Pragma is building what it calls a “backend as a service,” providing ready-made infrastructure to developers of online, live service games. And it’s announcing today that it has raised $12 million in Series A funding.

The round was led by David Thacker at Greylock, with participation from Zynga founder Mark Pincus, Oculus founder Nate Mitchell and Cloudera founder Amr Awadallah, along with previous investors Upfront Ventures and Advancit Capital. Amy Chang, who sold her business intelligence startup Accompany to Cisco, is joining Pragma’s board of directors.

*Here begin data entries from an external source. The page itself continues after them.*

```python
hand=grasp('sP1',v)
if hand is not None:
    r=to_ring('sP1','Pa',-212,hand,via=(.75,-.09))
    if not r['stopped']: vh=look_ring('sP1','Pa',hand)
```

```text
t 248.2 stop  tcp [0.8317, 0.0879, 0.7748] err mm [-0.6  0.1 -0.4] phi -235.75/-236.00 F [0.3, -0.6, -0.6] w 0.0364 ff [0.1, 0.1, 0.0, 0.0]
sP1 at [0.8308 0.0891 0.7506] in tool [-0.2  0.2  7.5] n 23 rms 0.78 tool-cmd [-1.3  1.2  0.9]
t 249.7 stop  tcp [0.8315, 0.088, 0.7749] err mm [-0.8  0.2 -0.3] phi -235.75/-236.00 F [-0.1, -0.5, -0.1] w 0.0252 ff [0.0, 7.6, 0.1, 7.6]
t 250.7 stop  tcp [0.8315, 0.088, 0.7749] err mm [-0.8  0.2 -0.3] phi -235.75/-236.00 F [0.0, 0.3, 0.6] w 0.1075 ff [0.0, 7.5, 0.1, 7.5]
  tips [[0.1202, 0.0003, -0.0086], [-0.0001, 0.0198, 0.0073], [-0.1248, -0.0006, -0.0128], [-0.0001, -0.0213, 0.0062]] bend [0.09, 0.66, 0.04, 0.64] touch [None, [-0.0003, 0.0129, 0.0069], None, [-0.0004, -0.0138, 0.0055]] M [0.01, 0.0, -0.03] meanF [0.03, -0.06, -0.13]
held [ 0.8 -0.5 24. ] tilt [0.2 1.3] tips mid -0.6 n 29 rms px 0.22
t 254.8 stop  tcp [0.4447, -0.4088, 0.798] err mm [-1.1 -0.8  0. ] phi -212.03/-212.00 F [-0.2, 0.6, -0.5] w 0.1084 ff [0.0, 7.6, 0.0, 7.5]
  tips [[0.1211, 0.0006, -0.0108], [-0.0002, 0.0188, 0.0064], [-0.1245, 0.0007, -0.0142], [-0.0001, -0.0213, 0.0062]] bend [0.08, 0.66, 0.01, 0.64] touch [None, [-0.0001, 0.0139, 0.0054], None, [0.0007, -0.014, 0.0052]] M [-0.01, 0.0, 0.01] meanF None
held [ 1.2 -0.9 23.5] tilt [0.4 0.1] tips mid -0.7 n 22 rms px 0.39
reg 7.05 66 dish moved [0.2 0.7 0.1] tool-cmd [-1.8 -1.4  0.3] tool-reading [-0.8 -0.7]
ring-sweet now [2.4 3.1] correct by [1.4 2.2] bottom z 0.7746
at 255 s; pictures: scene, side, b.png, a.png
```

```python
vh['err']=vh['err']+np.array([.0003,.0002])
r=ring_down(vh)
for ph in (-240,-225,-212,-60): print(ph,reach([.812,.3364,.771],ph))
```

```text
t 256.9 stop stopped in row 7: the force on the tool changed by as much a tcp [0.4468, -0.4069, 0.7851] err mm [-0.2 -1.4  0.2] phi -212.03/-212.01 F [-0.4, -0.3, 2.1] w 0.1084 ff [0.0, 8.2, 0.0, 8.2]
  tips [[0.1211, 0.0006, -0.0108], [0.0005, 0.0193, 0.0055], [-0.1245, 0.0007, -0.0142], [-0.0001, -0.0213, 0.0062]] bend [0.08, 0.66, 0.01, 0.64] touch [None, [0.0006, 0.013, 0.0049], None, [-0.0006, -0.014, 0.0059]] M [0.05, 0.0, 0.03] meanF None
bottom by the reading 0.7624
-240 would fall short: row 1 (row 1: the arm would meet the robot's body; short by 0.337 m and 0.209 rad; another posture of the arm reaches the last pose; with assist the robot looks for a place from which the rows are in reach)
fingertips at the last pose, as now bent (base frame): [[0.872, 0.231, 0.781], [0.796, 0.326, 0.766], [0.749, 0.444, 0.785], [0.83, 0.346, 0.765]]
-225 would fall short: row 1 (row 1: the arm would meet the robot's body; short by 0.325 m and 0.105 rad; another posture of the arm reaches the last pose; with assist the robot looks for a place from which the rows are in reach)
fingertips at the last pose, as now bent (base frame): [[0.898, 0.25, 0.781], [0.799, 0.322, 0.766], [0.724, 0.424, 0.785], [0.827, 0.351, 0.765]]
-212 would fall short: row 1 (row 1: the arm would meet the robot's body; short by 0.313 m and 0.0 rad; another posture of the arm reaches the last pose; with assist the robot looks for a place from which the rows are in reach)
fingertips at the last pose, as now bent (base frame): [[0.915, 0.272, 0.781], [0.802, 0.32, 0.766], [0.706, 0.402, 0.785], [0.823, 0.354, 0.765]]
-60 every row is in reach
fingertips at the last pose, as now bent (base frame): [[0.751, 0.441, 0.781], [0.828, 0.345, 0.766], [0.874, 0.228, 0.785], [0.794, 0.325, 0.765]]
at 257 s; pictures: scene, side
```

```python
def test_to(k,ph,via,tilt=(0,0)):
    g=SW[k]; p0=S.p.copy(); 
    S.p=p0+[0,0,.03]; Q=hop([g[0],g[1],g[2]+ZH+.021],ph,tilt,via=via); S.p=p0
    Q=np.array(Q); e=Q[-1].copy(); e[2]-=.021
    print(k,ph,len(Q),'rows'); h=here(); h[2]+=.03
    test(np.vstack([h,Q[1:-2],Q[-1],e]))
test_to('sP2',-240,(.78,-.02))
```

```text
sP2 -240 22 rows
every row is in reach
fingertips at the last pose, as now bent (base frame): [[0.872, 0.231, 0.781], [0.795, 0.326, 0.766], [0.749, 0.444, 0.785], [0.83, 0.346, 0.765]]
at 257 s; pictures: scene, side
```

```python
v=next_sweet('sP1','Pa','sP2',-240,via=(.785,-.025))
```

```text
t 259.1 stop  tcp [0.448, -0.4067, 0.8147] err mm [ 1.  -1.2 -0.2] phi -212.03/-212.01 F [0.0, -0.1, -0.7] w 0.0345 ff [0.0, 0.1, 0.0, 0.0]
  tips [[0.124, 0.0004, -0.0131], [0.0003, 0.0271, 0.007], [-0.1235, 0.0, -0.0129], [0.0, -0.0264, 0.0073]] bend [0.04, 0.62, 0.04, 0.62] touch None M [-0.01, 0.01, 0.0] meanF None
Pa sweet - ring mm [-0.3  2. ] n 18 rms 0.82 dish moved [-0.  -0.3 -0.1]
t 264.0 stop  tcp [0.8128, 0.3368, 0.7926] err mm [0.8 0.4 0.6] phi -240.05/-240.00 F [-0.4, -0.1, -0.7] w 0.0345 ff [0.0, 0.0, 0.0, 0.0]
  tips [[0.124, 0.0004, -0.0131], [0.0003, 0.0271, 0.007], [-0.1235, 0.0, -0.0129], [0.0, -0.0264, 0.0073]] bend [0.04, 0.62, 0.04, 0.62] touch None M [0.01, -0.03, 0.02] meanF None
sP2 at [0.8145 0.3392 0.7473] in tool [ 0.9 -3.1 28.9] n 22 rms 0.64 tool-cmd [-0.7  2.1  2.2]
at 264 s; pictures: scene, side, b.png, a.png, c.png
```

Co-founder and CEO Eden Chen told me that where Unity and Unreal have built popular frontend game engines, he and his co-founder Chris Cobb (former engineering lead at Riot Games) are hoping Pragma will fill the void for a “de facto backend game engine.”

And while “many companies tried to do this” over the past decade, Chen suggested that this is the right time to launch the platform, thanks to the continued rise of live service games (like League of Legends) that have to be treated as “living, breathing products,” as well as improved tooling around infrastructure platforms like Amazon Web Services.

Pragma screenshot

Image Credits: Pragma

Pragma is launching a starter kit today designed to allow developers to quickly set up and test game loops. Meanwhile, the broader platform is currently in private beta testing with studios including One More Game (started by started by Pat Wyatt, one of Blizzard’s first employees) and Mitchell’s Mountain Top Studios.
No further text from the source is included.